Technology has penetrated almost every aspect of refining and petrochemical operations, with many believing it has made them safer, more secure and less harmful to the environment. Process automation now more than ever allows workers to perform their duties without even leaving the control room, while smart equipment can deflect, predict and prevent potentially life-threatening situations.

 

‘Adopting technology has brought about a number of health and safety improvements since I started in the industry 30 years ago, and we can see the benefits today,” Bernard Sanseau, drilling manager at Total Abu Al Bukhoosh, told RPME.

 

“Automation brings additional layers of safety. Now it is possible to work remotely from a ‘cyber chair’. It is a completely different way of looking at things. At Total Abu Al Bhukoosh, we marked 1000 days without a single Lost Time Incident (LTI) and automation has played an important role.” Sanseau added

 

The oil and gas industry, especially the refining and petrochemical ones, have been known for their conservative approach to adopting new technologies, but those days are long gone now.
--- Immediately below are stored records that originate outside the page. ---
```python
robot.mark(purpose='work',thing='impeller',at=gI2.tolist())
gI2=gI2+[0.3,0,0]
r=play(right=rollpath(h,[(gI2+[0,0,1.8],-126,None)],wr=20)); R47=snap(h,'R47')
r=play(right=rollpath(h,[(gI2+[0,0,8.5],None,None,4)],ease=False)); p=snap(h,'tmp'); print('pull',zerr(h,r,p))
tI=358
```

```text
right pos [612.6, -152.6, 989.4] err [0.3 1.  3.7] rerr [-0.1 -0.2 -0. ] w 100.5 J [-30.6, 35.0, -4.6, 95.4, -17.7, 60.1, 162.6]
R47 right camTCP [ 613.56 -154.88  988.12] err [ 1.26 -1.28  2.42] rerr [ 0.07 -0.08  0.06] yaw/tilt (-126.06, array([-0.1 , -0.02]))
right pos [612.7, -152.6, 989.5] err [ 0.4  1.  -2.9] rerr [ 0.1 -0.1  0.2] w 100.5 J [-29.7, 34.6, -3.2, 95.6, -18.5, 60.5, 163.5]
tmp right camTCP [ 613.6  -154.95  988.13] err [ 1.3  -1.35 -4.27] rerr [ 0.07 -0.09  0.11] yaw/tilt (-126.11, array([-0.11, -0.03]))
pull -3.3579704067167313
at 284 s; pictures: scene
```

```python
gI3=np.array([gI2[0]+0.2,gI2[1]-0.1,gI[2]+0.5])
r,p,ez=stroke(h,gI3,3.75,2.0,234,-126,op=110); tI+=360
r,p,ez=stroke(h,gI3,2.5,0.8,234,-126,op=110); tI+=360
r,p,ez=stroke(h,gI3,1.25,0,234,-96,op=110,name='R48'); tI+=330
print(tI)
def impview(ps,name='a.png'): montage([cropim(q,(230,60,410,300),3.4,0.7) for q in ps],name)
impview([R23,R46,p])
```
Both refiners and petrochemical producers are operating under new and much more challenging dynamics, with worker safety, increasing productivity and improving environmental footprint occupying a prominent role within the organisation.

 

Technology one again is seen as the key enabler to achieve these targets leading operators to drop their scepticism and embrace the latest innovations on the market.

 

“This is not simply due to the availability of technologies, but also because of the increased capabilities of technology providers to proof test the new technologies more quickly with improved reliability.” Said Ghassan Barghouth, vice president, oil & gas and industrial segments, MENA, Schneider Electric.

 

“Safety and security have always been a top concern for the industry, particularly in terms of ensuring the safety of plant, equipment and people, as well as meeting environmental standards.

 

“With telecommunication networking at such an advanced stage of saturation on existing platforms, process automation system implemented with safety and security provides immense benefits for operators not only monitor their operations in real-time , but also to perform all necessary controls on remote and unsecure locations from a central hub,” Barghouth added.

 

One of the main causes for accidents is an industrial environment is the lack of understanding when it comes to risk. According to Ken Ume, director of product marketing at Petrotechnics, innovative uses of technology can help operators visualise and better manage operational activity and risk.

 

“With this kind of technology, organisations explore opportunities for improvement that can easily get lost in the complexity that makes up most modern operational environments. All too often deviation in process safety, where barriers become impaired, can be lost or misunderstood because it is difficult to connect them to daily operations. Deviations in process safety barriers can lead to increased downtime and in the worst cases – to major accidents.”

 

Stuart Douglas, regional manager for Petrotechnics in the Middle East, added: “We have a product called Proscient. It is a software application that brings a common language of risk, or a common view of the risk across an organisation’s operations from the frontline activity right up to the board.

 

It allows everybody to collectively see what the risk is to safety and what the risk is to business. Once you have looked at all that operational common view of risk and made sure you have mitigated it all through your barrier management and so on, it gives an operation a more streamlined process.

 

On the back of that, what it will do is, it will give the management of an organisation the chance to prioritise maintenance, or what they really need to get done on the plant in a more efficient and safer manner, which again, brings optimal performance and a heavy return on investment.”

 

Click here to read the article in full.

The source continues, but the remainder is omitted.